Repurpose that old Christmas tree- for the planet

  • This cut- up balsam evergreen Christmas tree ended up in a Lincoln County pond recently where it will be placed in deeper waters and provide a haven for freshwater fish and other life. Ledger photo by Andrew W. Griffin

OKLAHOMA CITY – It was 30 years ago this past Christmas season that a Time magazine reporter went to Colorado to do a profile on legendary gonzo journalist Hunter S. Thompson at his bucolic home – Owl Farm.

As reporter Sam Allis re-counted at the time, as strains of Cowboy Junkies’ “Misguided Angel” spookily rang out, providing a surreal, musical backdrop, the good “Doctor of Journalism” – wearing a fright wig and already boozed up on Chivas Regal and gin-spiked pink lemonades – squirted two cans of lighter fluid on his sad, dried-out Christmas tree and then shoved it into his indoor fireplace.

Needless to say, doing so was a terribly dangerous and careless thing to do. Thompson nearly burned his house down. And it should go without saying, burning your Christmas tree in a fireplace – or on an open fire of any sort, for that matter – is ill-advised. Not because of just how flammable evergreens are, but because of the tarlike creosote in the trees that can release a lot of dangerous smoke.

That said, you are probably wondering how to dispose of your Christmas tree this year. In some municipalities, trucks are sent out and pick up the trees on the curb. Trees are sometimes mulched by city workers, or simply thrown into a landfill, where the tough fibers of an evergreen can take a long time to decompose. Just be sure you remove all of the lights and decorations and don’t bag the tree, or it might not get picked up by your trash service. Same goes for tall trees. If they are seven feet or higher, you may need to cut it up first to be removed.

And while there are private services that offer to pick up your tree for you. In Lawton, the City of Lawton’s Solid Waste Collection Division, which can be contacted at 580-581-3428, can schedule to pick up solid waste, like a Christmas tree, by calling them directly and scheduling a pickup curbside.

Statistics from the National Christmas Tree Association, as Southwest Ledger reported in December, showed that the Millennial generation – young people born between the early 1980s and mid-1990s – were behind a big uptick in Christmas tree sales, with 5.4 million more trees purchased in 2018, as compared to 2017.

And with the current global pandemic, a yearning for the simplicity of yesteryear – and all of its trappings; Christmas trees included – has only increased in the past 12-plus months.


Over the past decade or two, there has been increased interest in recycling a Christmas tree by tossing it out into a lake or pond and letting it sink, thereby allowing for it to provide a lake bottom habitat for fish and other creatures to spawn and grow and keep the circle of life spinning in that particular body of water.

The Alexandria, Virginia-based pro-fishing organization, Keep America Fishing, is a big advocate of sinking old Christmas trees.

As they note at Keep “When it comes to fishing, habitat is one of the most important aspects to angling success.

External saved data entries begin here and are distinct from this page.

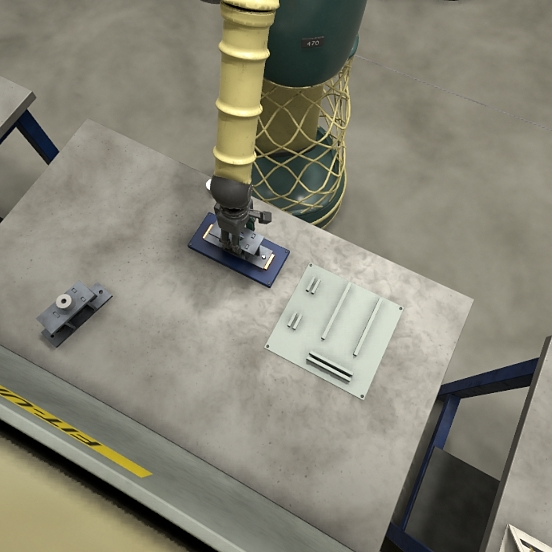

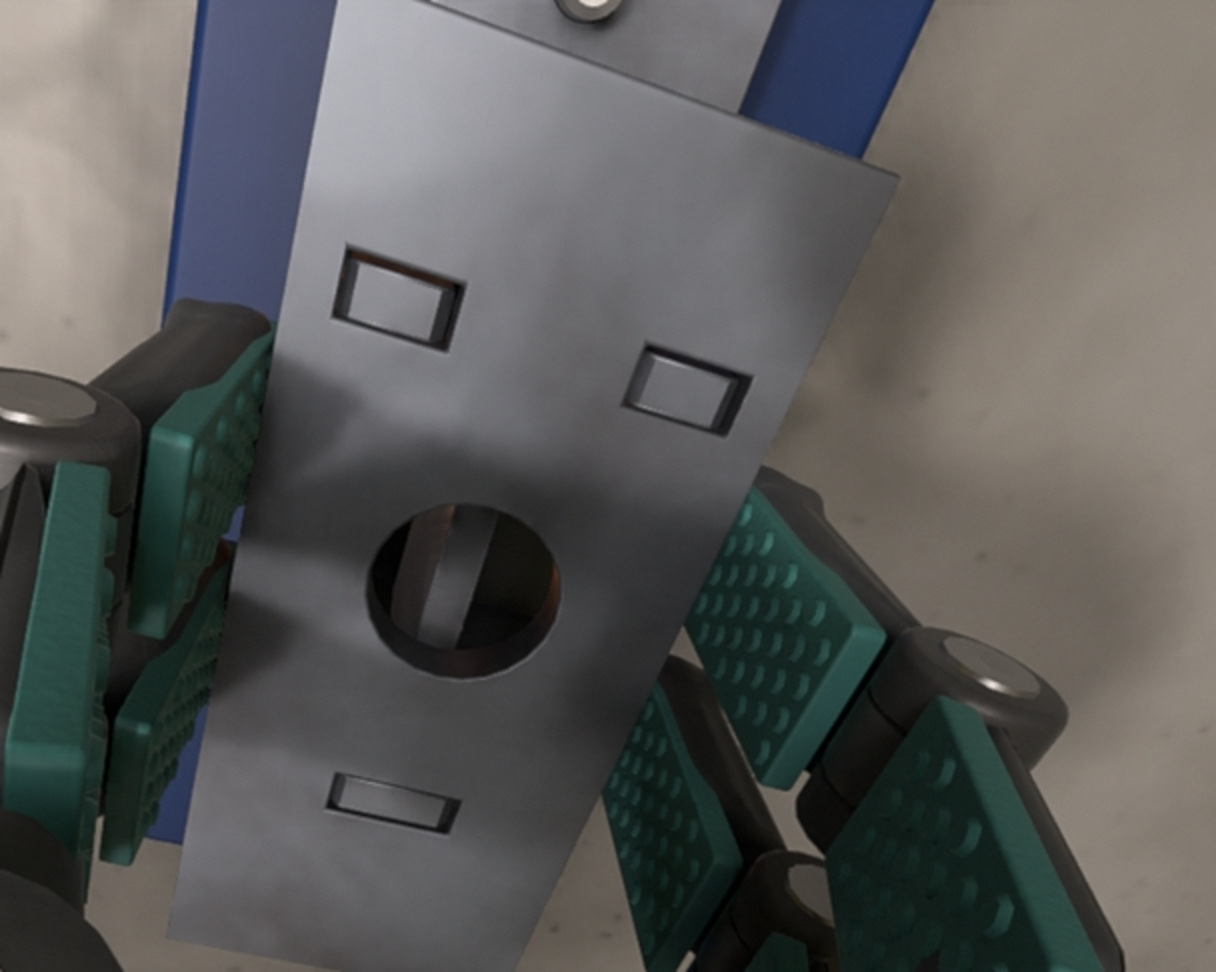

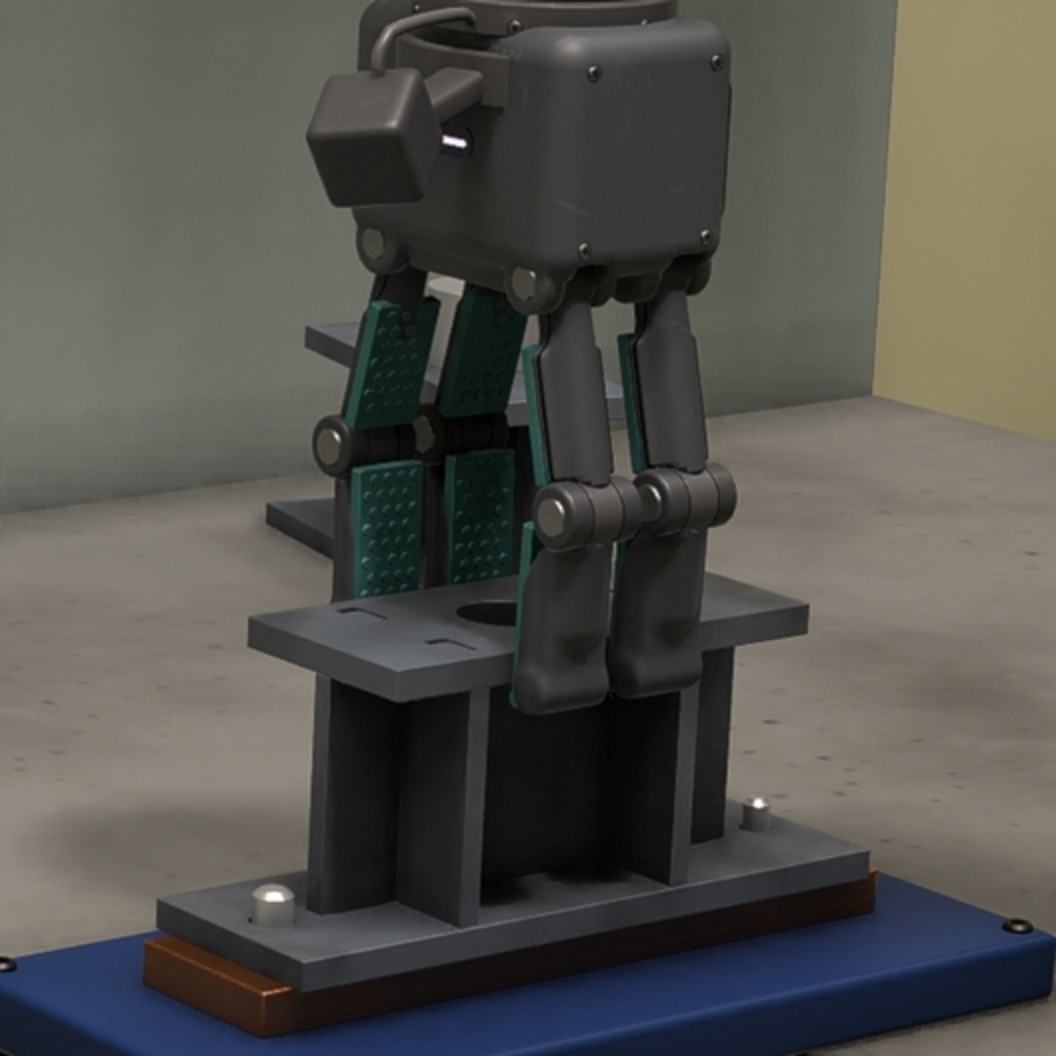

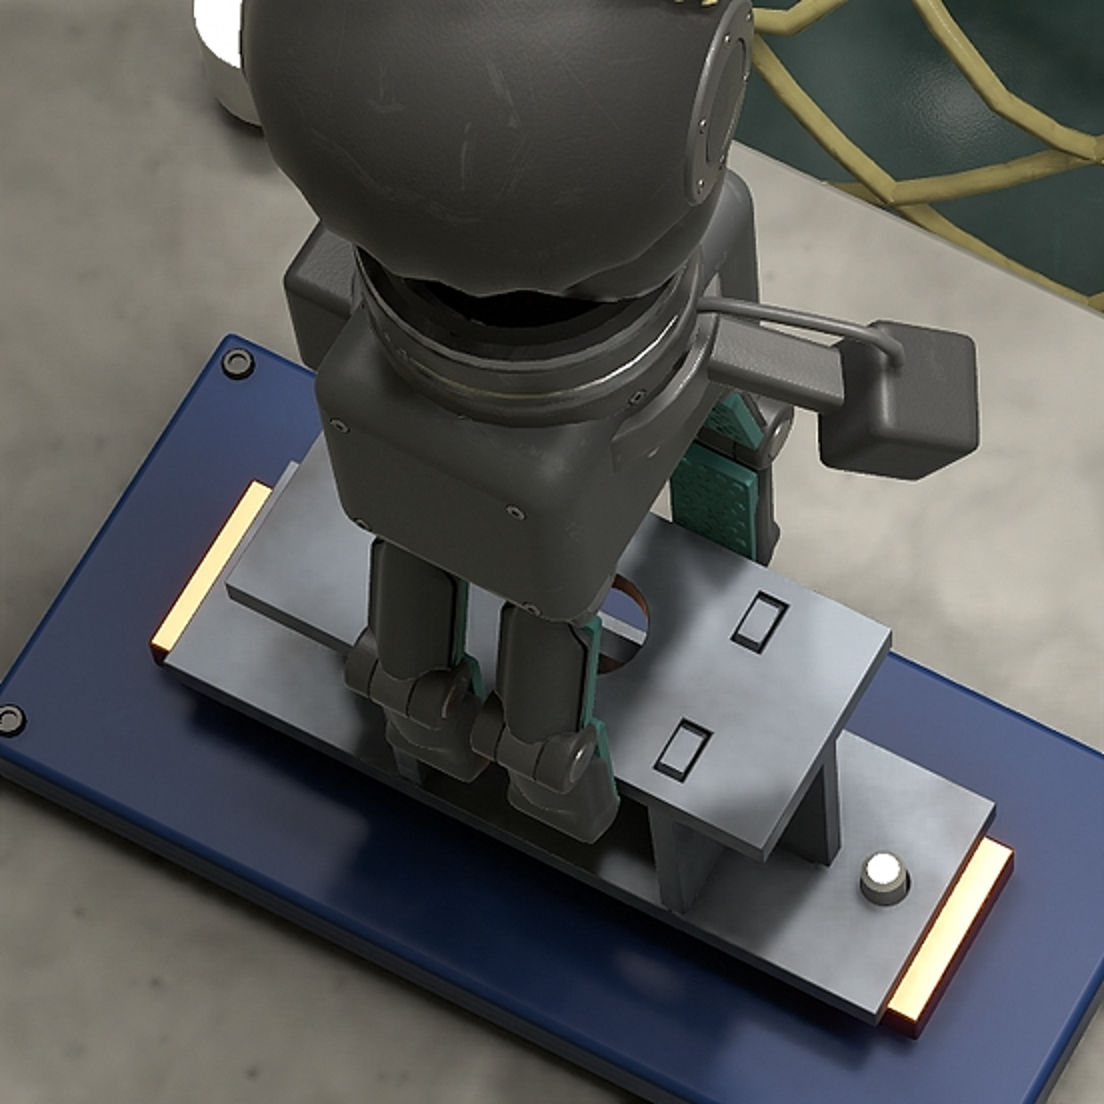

In water bodies lacking structure and depth changes, baitfish will be heavily scattered.”

As a result, notes the site, finding a desired sportfish can be difficult, as many fish remain inactive during the day when they don’t have refuge.

This is where the Christmas tree comes in. “As woody plant tissue decomposes, Mother Nature jumpstarts a whole new series of vegetation at the lowest levels of life such as phytoplankton and various algae.”

“Zooplankton, also known as water fleas, populate and forage on the new vegetation, attracting small insects, mussels, snails and crawfish which also eat on the phyto and zooplankton.

“The abundance of life then attracts small, non-predatory fish that eat on the small insects or zooplankton, and the larger, predator species we cherish. As the saying goes, “Find the Bait, and You’ll Find the Fish.”


One other nature-friendly use of your old tree is to use a handsaw or chainsaw and saw off branches of the tree, leaving the trunk. From there, you can saw the trunk into two-inch-thick rounds which can be used to line your spring garden bed.

While municipalities in southwest Oklahoma may have to chop up the trees into mulch, many cities do make the mulch available to citizens to use on the lawns and gardens. It is a great way to reuse the very tree that brightened up a room in your home over the holidays.

Other creative uses for the trunk is to slice the trunk into thinner pieces and using them as coasters. It is recommended that polyurethane be used to coat the tree-trunk coasters as sap and pitch may seep out otherwise.